The sum of the first #5# terms of a geometric sequence is #93# and the #10#th term is #3/2#. What is the common ratio and what is the fourth term?

1 Answer
Jul 26, 2016

If #3/2# is a typo for #3/32# then the common ratio is #1/2# and the #4#th term is #6#.

Explanation:

The general term of a geometric sequence is expressible by the formula:

#a_n = ar^(n-1)#

where #a# is the initial term and #r# the common ratio.

If #r != 1# then the sum of the first #N# terms is given by the formula:

#sum_(n=1)^N a_n = sum_(n=1)^N ar^(n-1) = a(r^N-1)/(r-1)#

In our example, we are given:

#93 = sum_(n=1)^5 a_n = a(r^5-1)/(r-1)#

#ar^9 = a_10 = 3/2#

If this is to have rational solutions, then we should look at the factors of #93#.

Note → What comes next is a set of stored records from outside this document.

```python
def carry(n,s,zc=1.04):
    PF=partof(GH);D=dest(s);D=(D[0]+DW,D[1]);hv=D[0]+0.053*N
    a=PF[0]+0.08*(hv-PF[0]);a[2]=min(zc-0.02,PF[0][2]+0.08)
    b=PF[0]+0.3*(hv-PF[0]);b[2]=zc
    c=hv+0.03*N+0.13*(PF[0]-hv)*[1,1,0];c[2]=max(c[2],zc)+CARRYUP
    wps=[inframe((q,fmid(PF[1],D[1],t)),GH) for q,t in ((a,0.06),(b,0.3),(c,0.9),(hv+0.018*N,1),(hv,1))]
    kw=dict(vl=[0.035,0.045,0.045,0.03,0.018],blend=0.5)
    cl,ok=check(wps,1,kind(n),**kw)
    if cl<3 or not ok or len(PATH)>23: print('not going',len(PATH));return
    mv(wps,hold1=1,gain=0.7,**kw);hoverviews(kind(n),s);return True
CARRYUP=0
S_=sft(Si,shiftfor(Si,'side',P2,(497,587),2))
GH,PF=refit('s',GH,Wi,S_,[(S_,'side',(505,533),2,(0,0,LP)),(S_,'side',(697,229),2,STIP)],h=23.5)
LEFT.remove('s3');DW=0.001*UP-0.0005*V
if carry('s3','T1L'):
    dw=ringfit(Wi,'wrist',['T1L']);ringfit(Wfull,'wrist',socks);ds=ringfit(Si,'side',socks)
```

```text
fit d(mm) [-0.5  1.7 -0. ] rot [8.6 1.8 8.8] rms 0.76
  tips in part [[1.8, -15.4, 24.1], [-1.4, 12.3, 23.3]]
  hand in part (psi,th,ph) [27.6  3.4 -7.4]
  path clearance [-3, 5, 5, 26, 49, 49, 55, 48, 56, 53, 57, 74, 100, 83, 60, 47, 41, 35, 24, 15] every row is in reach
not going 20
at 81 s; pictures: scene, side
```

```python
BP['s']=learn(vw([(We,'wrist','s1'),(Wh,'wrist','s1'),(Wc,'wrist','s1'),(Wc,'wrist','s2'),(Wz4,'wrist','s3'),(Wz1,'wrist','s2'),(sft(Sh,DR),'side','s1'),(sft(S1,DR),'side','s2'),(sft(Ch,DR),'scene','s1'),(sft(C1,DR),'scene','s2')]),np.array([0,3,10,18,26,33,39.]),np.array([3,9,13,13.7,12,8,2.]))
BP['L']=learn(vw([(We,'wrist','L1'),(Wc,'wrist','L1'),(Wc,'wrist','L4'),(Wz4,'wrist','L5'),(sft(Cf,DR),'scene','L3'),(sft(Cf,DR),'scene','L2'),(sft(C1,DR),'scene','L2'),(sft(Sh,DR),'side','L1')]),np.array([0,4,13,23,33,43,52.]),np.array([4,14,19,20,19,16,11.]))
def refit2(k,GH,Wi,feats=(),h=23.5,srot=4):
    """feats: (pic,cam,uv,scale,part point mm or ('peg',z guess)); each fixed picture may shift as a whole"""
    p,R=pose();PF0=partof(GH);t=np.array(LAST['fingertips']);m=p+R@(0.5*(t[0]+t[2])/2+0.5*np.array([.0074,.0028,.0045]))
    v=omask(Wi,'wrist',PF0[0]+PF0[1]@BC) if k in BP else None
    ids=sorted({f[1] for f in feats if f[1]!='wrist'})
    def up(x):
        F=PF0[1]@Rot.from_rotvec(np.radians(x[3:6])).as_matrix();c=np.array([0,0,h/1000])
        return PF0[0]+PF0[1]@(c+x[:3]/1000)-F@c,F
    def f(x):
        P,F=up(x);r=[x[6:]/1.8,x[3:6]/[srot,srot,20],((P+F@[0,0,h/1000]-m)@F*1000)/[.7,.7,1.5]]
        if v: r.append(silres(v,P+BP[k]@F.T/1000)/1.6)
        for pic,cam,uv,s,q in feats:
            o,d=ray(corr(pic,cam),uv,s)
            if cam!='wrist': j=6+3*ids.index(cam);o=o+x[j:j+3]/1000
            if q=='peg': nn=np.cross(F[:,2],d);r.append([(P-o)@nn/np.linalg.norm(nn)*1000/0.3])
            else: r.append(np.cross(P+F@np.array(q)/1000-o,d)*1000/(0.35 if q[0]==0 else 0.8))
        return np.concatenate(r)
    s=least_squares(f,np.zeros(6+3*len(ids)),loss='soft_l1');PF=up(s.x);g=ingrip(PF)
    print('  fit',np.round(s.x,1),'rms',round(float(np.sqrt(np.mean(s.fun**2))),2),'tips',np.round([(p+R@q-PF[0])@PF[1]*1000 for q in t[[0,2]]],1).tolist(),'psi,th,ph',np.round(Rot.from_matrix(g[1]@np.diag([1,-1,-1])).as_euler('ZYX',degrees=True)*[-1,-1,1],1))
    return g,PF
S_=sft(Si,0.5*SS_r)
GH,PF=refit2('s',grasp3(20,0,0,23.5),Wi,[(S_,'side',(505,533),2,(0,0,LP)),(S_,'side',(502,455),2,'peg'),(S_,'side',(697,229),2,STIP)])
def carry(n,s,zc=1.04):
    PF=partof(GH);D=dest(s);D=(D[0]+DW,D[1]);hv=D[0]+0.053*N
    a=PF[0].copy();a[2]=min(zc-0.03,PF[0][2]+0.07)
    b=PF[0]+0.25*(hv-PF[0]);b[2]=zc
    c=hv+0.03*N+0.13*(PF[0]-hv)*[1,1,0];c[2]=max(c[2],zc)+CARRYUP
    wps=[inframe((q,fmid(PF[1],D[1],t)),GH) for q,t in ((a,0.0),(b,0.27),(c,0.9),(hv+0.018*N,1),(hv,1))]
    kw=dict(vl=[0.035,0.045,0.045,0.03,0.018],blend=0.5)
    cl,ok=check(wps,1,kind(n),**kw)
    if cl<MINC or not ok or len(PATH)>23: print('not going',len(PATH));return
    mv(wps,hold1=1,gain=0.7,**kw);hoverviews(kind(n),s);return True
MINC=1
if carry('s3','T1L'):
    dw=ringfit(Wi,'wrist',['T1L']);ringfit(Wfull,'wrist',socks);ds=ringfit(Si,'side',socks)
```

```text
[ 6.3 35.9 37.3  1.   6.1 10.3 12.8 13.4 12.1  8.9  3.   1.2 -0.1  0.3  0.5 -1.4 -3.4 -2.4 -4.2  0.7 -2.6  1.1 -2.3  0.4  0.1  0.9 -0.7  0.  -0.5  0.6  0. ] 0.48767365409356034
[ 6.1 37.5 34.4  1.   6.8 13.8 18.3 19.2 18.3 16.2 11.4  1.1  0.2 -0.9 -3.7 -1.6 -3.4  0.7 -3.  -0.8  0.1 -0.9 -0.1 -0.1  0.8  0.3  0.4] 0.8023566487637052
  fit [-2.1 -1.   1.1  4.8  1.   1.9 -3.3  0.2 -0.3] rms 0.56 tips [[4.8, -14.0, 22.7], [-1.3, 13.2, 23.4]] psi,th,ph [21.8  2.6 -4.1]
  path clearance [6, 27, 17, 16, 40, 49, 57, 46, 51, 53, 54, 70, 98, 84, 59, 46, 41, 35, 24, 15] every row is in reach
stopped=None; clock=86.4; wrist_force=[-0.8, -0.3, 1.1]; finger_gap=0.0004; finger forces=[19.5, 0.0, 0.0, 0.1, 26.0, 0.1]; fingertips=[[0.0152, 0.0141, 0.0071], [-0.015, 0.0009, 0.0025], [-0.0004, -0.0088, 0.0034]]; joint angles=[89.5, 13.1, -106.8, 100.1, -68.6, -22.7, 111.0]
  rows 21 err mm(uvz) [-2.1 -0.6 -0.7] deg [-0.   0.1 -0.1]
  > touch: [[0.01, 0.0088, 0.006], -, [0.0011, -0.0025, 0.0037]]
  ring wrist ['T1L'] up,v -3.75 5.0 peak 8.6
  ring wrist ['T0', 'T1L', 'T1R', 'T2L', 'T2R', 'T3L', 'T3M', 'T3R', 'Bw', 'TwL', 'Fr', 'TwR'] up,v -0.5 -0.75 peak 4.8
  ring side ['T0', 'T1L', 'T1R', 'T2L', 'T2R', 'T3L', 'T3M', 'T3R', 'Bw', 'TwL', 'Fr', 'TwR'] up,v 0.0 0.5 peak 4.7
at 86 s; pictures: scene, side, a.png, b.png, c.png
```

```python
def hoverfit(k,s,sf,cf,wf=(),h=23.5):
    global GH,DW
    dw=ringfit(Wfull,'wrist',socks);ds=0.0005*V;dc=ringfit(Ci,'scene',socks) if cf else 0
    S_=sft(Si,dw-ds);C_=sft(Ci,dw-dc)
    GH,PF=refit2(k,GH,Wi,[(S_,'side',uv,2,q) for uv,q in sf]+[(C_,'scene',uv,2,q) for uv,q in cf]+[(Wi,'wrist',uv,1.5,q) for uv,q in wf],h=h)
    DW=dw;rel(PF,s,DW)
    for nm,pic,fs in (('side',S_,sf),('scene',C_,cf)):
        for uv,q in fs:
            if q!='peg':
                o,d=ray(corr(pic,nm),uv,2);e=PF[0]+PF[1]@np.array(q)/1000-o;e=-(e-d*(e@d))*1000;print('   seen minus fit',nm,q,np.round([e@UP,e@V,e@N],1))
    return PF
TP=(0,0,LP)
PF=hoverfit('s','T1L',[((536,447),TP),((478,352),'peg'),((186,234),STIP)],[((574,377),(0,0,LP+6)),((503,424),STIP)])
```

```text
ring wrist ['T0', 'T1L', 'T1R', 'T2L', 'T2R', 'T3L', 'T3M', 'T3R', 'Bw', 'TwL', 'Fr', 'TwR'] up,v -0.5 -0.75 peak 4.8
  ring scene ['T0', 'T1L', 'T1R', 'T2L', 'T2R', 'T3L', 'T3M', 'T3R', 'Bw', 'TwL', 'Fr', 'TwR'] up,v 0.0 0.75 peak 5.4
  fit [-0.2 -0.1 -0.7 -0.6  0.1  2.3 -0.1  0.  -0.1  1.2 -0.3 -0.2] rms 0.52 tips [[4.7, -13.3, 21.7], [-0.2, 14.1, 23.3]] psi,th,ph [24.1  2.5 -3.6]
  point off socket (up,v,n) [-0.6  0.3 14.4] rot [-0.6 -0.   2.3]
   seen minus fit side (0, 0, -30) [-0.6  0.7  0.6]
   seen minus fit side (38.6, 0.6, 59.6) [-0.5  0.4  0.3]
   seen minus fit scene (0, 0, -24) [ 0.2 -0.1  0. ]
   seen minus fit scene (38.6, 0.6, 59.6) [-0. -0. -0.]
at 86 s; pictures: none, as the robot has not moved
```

The prime factorisation of #93# is:

#93 = 3*31 = 3*(2^5-1)/(2-1)#

So #93# is the sum of the first five terms of the geometric sequence:

#3, 6, 12, 24, 48#

But if that were our sequence, then #a_10 = 32^9 = 1536# - somewhat larger than #3/2#.

How about if we reverse the sequence?

#48, 24, 12, 6, 3#

Then the #6#th term will be #3/2#, not the #10#th term - which will be #48*(1/2)^9 = 3/32#

Is there a typo in the question? Should the #10#th term be specified as #3/32#?

If so, then the common ratio is #1/2# and the #4#th term is #6#.

If the question is correct in the form given then the answer will be much more messy. Specifically, the common ratio #r# would be the Real zero of the nonic polynomial: #62r^9-r^4-r^3-r^2-r-1#, an irrational number approximately #0.709461#.